Unsurprisingly, perhaps, this dual depiction reveals something about sexual politics in Shakespeare’s age, a time wherein, for a start, the ‘bonds between sex and morbidity were affirmed with renewed vigour’ (MacKenzie 22), and wherein, therefore, aristocrats had a somewhat ambivalent attitude toward carnal love. As the inner conflict experienced by Shakespeare’s speaker suggests – ‘I against myself with thee partake’ (149.2) – sex was viewed in some circles as a necessary evil, a ‘hell’ (129.14) ‘[e]njoyed no sooner but despisèd straight’ (129.5). ‘Desire,’ says the speaker, ‘is death’ (147.8), with women being cast as ‘murderers’ – dangerous creatures constrained only by the dictates of duty (Greenblatt, ‘General Introduction’ 11).
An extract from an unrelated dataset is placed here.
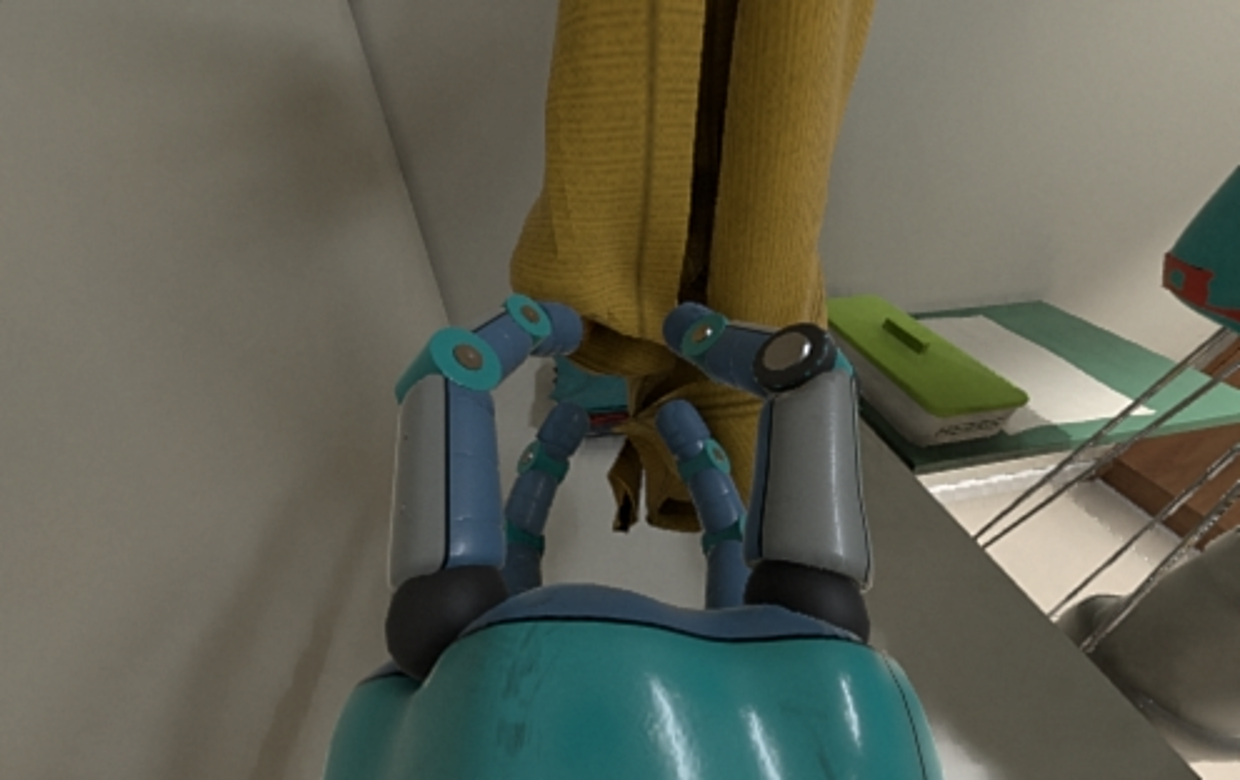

Thus, the sonnets attest to a constrast in the way women were viewed: in public, with suspicion and scorn, and in private, as objects of desire.
Furthermore, at a time when women were ‘denied any rightful claim to institutional authority or personal autonomy’ (Greenblatt, ‘General Introduction’ 9), Elizabeth’s ascension to the throne proved a ‘source of anxiety and amazement for most of her subjects . . .’ (Henderson 7). Here, then, we encounter yet another rift: a tension between the way individuals conceptualised their society – as one dominated by men (Traub 131) – and the way it was, since England at the time was ruled by a woman.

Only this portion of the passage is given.